Sore menjelang. Aku kembali mengunjungi Nurmi. Kali ini aku mencoba memencet senar pertama itu pada satu titik, yang menurut Nurmi, padahal sama sekati tak kusengaja, aku baru saja memencet nada A. Selanjutnya, seperti teori Lintang waktu itu, aku membiasakan diri memencet satu titik itu saja, demikian berulang-ulang. Tak kulakukan hal lain, hanya memencet satu titik itu saja, dan satu titik itu kuanggap sendiri sebagai Do. Nurmi boleh mengatakan apa saja, aku tak peduli.
Pada pertemuan kedua, aku telah mengenal satu nada. Sekali kunjungan, satu nada, cukuplah bagiku.
Tiga hari penuh aku mengerjakan lunas dan gading-gading. Hari keempat kulekatkan semuanya, maka selesailah rangka dasar perahuku.
Sore hari keempat itu, aku belajar biola lagi. Aku mencoba memencet satu titik di depan satu titik yang kuanggap Do tiga hari yang lalu.
"Nurmi, apakah ini kedengaran seperti re di telinga-mu?” Gadis itu menjawab dengan cepat. "Iya, Pak Cik."
Kupencet lagi satu titik di depan re, sama dengan jarak antara titik yang kuanggap do tiga hari lalu terhadap re yang baru saja kutemukan.

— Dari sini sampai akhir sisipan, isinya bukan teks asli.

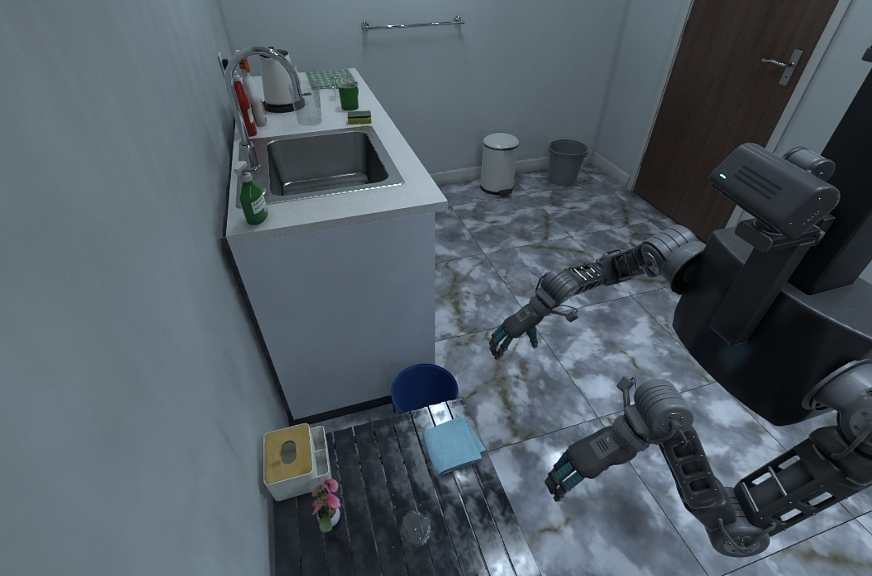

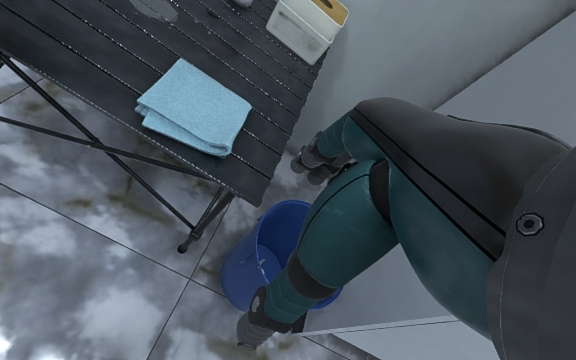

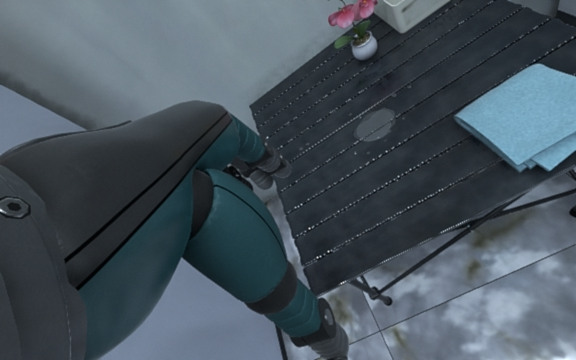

Kulakukan itu tanpa mengikuti aturan skala tangga nada versi Nurmi, tapi berdasarkan pendapat Lintang bahwa jarak bunyi yang konsisten pada satu dawai akan secara teknis membentuk tangga nada.
"Apakah ini terdengar seperti mi?"
Nurmi terperangah melihatku belajar sendiri dan meski merangkak- rangkak, tapi ajaib, aku mulai menemukan nada-nadaku.
Kutekan lagi satu titik dekat titik mi, di telingaku terdengar seperti fa Lalu kuikuti jarak yang konsisten pada frekuensi yang lebih tinggi. Aku mengulanginya berkali-kali, membiasakan diri, dan mata Nurmi yang lucu melotot, mulurnya ternganga-nganga, sebab aku, tukang perahu ini, baru saja menemukan sendiri, tanpa pernah ia ajari, satu oktaf lengkap nada biola.